Pipi Aiza bersemu merah bak tomat baru matang. "Mas Ramon bukan pacar aku, Kak ..." elaknya malu.

Sanggahan itu tak direspons Bio, ditariknya Aiza ikut masuk ke dalam rumah sejuknya yang berdinding setengah batu setengah kayu. Mata Aiza membulat kagum. Rumah Bio memang tak seberapa luas, bisa dikatakan kecil. Hanya ada ruang tamu dengan dua sofa mini yang terlihat hangat lengkap dengan TV, lalu dua buah kamar, serta dapur yang terhubung dengan ruang makan.

"Rumah ini cantik banget ..." desis Aiza memuji sungguh-sungguh.

"Bisa aja kamu, ah! Btw, kamu mau pakai gaun aneh itu terus? Nggak risih?" Telunjuk Bio tepat menunjuk ke arah belahan dada Aiza.

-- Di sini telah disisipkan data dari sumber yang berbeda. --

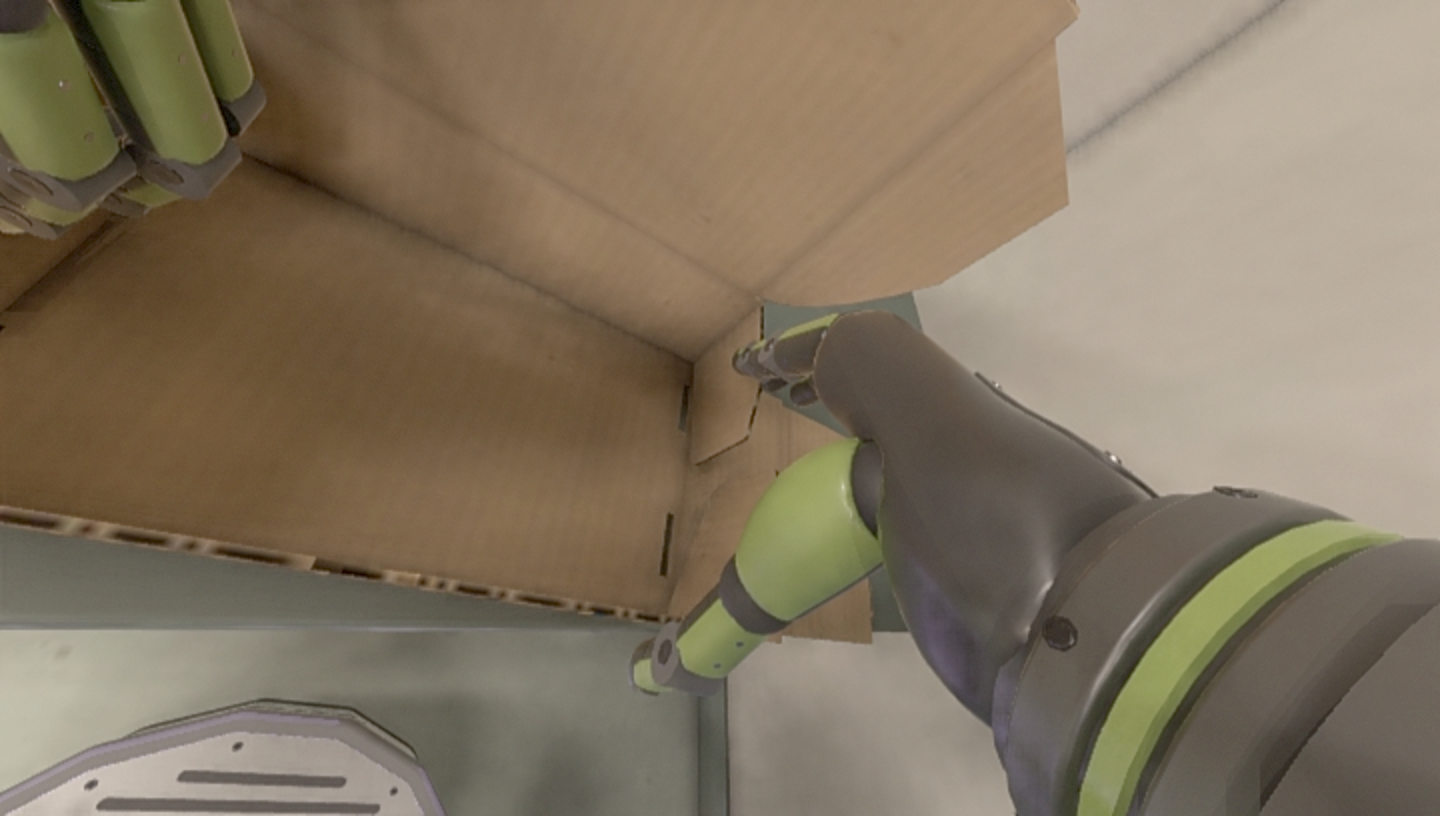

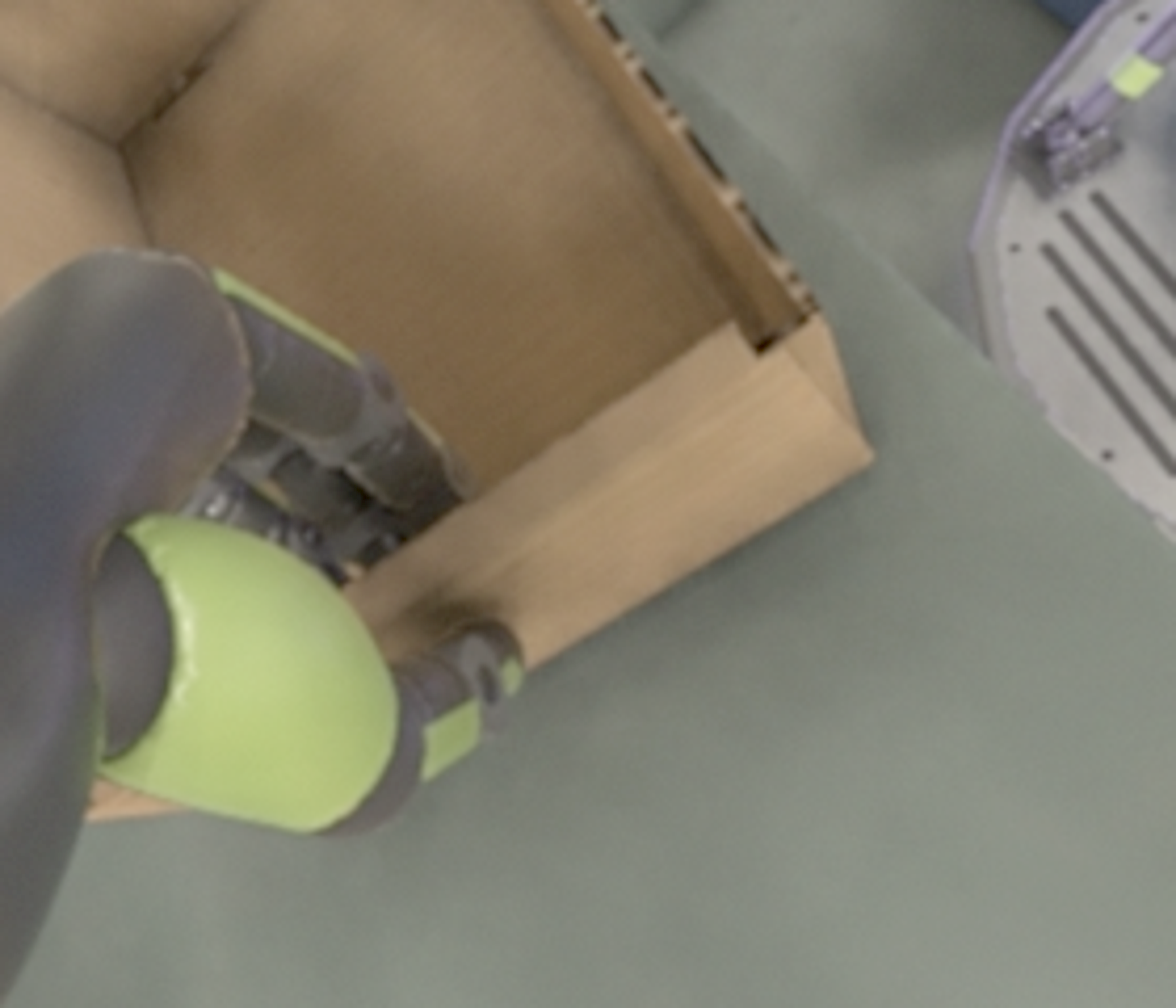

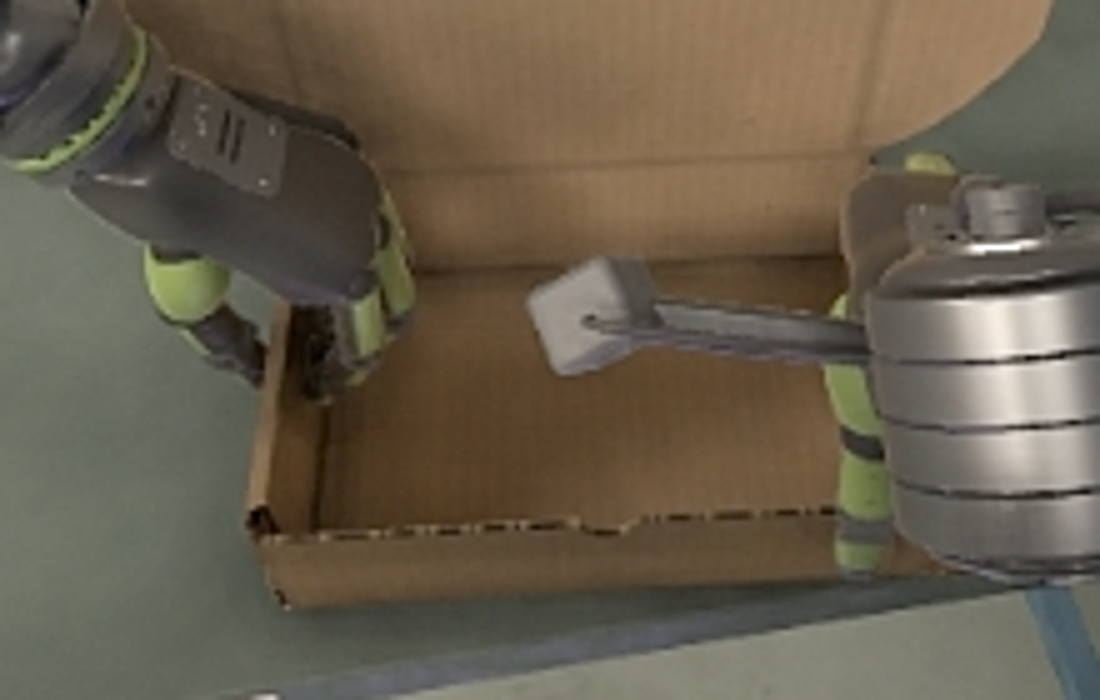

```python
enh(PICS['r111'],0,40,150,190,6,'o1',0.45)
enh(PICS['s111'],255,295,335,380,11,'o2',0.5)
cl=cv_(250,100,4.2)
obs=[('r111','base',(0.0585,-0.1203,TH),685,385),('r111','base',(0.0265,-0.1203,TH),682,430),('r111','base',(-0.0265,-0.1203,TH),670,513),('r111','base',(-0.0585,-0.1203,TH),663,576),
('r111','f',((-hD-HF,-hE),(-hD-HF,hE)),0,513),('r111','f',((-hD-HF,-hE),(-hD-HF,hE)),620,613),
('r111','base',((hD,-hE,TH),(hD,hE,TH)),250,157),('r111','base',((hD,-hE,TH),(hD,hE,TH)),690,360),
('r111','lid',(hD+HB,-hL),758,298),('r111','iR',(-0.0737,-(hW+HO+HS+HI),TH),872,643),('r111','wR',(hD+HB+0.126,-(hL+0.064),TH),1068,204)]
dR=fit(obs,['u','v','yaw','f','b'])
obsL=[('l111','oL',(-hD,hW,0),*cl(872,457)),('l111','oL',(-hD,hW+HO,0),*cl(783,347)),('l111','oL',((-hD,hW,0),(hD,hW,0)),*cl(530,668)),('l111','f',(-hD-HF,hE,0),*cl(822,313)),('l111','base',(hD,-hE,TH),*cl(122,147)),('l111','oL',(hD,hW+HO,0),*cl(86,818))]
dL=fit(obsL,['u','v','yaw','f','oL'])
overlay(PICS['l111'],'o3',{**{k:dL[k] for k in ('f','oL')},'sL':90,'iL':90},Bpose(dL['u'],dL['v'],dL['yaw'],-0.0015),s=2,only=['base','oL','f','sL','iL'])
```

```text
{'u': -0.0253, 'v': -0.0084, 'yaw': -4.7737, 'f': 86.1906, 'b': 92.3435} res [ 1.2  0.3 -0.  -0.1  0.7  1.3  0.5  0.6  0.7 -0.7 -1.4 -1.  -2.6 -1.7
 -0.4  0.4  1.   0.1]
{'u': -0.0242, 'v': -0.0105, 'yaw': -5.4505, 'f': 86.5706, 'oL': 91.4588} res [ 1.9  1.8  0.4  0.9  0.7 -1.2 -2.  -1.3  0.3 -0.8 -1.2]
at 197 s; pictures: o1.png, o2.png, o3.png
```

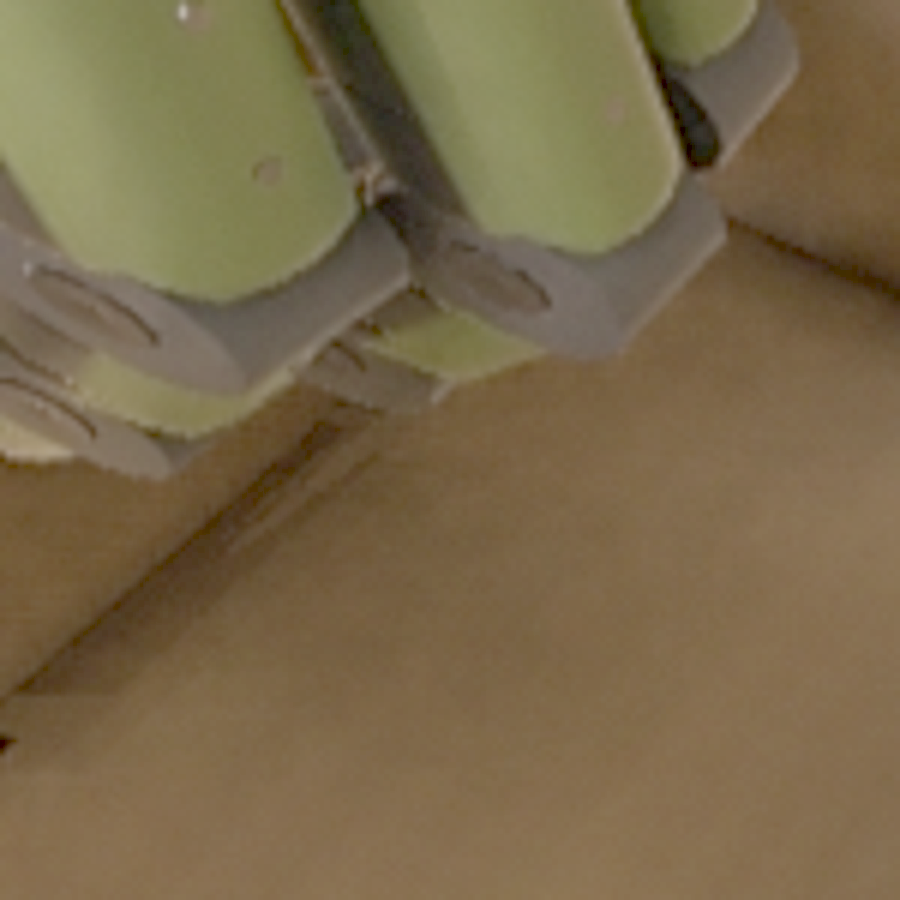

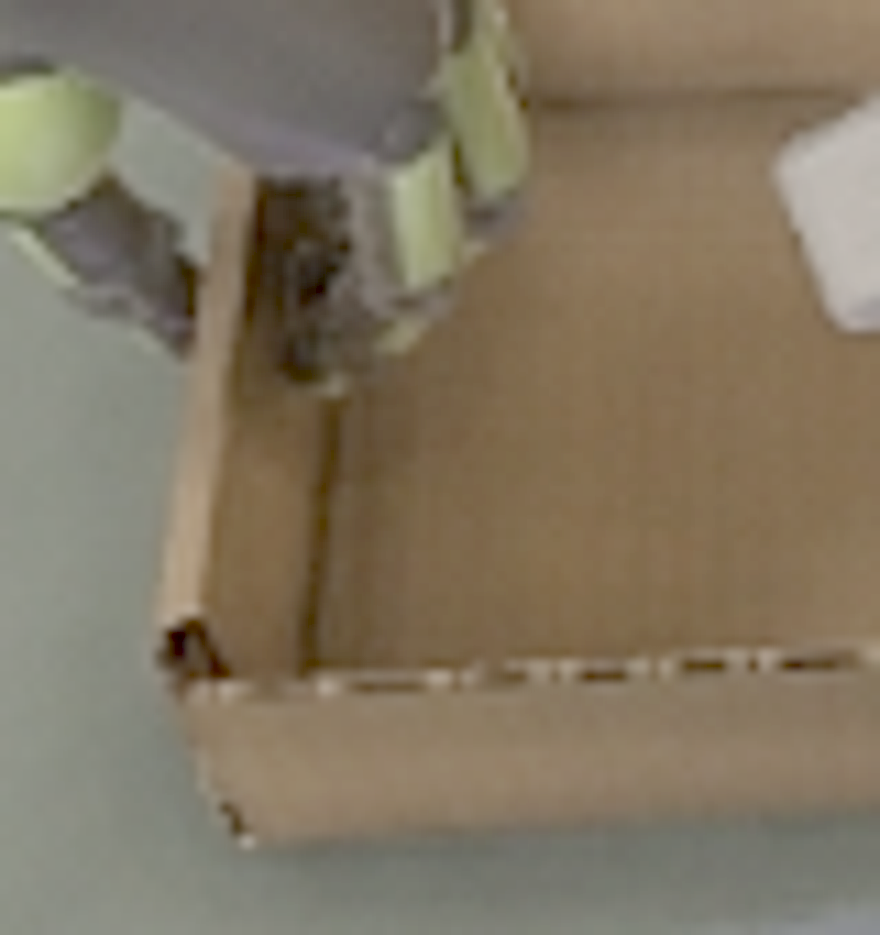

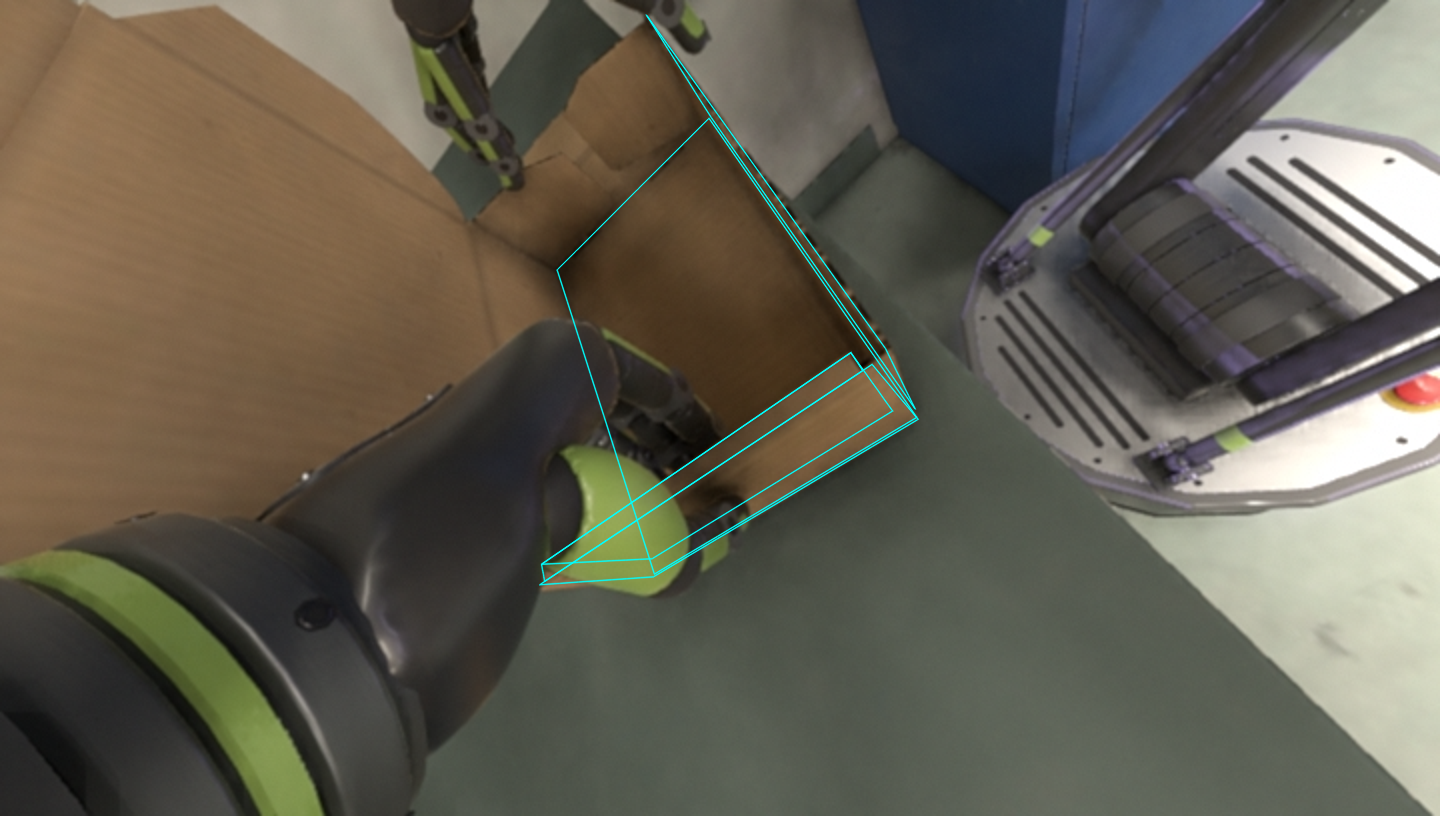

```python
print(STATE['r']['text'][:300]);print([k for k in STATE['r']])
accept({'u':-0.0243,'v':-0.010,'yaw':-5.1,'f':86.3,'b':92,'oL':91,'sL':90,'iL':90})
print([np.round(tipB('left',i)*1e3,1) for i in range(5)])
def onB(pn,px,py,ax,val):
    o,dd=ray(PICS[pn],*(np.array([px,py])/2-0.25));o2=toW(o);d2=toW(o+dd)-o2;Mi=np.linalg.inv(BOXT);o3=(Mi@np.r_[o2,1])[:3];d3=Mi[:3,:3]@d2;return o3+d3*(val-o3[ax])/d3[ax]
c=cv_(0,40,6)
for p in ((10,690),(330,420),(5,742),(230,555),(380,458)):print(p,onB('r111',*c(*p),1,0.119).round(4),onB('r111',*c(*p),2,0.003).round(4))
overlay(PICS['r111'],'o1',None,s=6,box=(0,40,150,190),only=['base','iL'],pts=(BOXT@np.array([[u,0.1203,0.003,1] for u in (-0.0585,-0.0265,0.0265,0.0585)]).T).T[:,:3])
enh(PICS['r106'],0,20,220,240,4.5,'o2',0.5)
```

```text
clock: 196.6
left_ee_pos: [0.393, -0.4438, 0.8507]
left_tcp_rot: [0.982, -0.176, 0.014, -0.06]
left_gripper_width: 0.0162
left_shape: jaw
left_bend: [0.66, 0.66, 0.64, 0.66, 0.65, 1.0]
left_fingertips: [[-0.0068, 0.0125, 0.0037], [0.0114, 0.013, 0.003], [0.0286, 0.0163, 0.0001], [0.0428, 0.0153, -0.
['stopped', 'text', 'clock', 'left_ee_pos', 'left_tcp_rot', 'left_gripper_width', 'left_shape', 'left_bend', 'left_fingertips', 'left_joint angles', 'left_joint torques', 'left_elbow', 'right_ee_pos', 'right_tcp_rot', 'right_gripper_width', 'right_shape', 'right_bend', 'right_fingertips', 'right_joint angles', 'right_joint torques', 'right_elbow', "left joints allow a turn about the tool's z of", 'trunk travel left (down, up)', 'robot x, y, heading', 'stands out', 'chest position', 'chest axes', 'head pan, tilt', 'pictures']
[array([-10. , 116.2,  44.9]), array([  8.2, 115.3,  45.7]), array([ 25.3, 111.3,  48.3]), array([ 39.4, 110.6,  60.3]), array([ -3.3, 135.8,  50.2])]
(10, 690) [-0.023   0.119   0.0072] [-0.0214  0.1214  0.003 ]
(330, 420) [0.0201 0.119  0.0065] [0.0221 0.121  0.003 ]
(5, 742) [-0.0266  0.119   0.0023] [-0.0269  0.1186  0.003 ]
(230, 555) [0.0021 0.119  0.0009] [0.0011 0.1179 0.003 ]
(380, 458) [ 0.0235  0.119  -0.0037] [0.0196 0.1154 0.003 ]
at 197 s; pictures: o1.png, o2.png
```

Aiza baru teringat dengan pakaian yang dia kenakan, dia belum sempat untuk berganti pakaian tadi karena langsung diantar Ramon ke sini. "Ya ampun! Aku masih pakai gaun terkutuk ini!" katanya agak kesal.

"Kamu nggak sempat bawa baju juga ya? Jangan khawatir, Sayang-kuh ..., bukan Bio namanya kalau nggak punya pakaian-pakaian cantik nan indah yang akan menggetarkan seluruh tubuh kamu!"

Bio membuka sebuah pintu kecil yang tadi abai dari pandangan mata Aiza. Rupanya di rumahnya, dia juga memiliki sebuah bilik tempat dia menyimpan pakaian, sepatu dan aksesoris, yang bisa dibilang mirip seperti toko busana. Dari berbagai merek, bermacam harga, motif, dan tahun keluaran variatif.

Namun anehnya, pakaian-pakaian yang ada di tempat itu tak hanya pakaian lelaki, tapi ada juga pakaian wanita. Kening Aiza jadi berkerut.

"Ini baju-baju siapa, sih? Kak Bio ini kerjanya apa, sih?" tanya Aiza heran.

"Kamu mau tau? Mau tau banget apa mau tau aja?" Bio berkedip usil.

"Serius ah, Kak!" Aiza penasaran tingkat tinggi.

"Banyak yang aku pegang, Sayang-kuh. Aku bisa menyenangkan kamu, aku juga bisa mempermak tubuh kamu! Aku ini peri cantik serba bisa!" Bio berujar penuh percaya diri sambil mengambil sembarang sebuah gaun summer manis dari gantungan terbuka. "Semua yang ada di sini cuma sedikit dari yang aku punya. Sebagian lagi ada di apartemen. Ini kuanggap cuma gudang. Nyaris nggak ada orang yang tau tempat persembunyian aku ini, tapi Ramon tau!" Dia agak menggerutu di akhir kalimatnya.

Aiza mengerti sekarang, rumah ini bukan rumah utama Bio, pantas saja Ramon membawanya kemari. Aiza mendesis kagum dalam hatinya, Bio pasti punya begitu banyak uang. Kenapa orang-orang ini bisa begitu kaya raya? Dari mana uang mereka? Apa yang mereka kerjakan? Aiza lagi-lagi diselimuti tanda tanya. Pertanyaan itu jawabannya masih samar.

"Kamu mau pakai ini?" Bio memamerkan sebuah gaun pendek yang agak seksi sepaha.

"Nggak, Kak ... Terlalu seksi, aku--"

"Sst!" Bio menahan bibir Aiza dengan jari telunjuknya. "Sekarang kamu ada di daerah kekuasaan Nyai Bio. Gaya kamu yang membosankan itu akan kusulap, Cinta. Kamu akan terlahir dengan pesona baru. Ini dunia baru kamu! Sudah waktunya kamu melupakan hidup lama kamu. Kamu mau terus di dekat Ramon, kan?" tanyanya membujuk.

Aiza mengangguk malu-malu.

"Kalau begitu ..., jadilah pribadi yang baru. Masuki dunia dia. Aku akan menuntun kamu. Hm?"

Tawaran itu sangat menggiurkan bagi Aiza. Kapan lagi dia secara terang-terangan diajak masuk ke dalam dunia Ramon. Sekalipun itu akan dibayar dengan dirinya sendiri, Aiza tak mungkin menolak.

"Sudah waktunya kamu meninggalkan identitas lama kamu. Dan hidup dengan cara kami." Bio tersenyum penuh makna.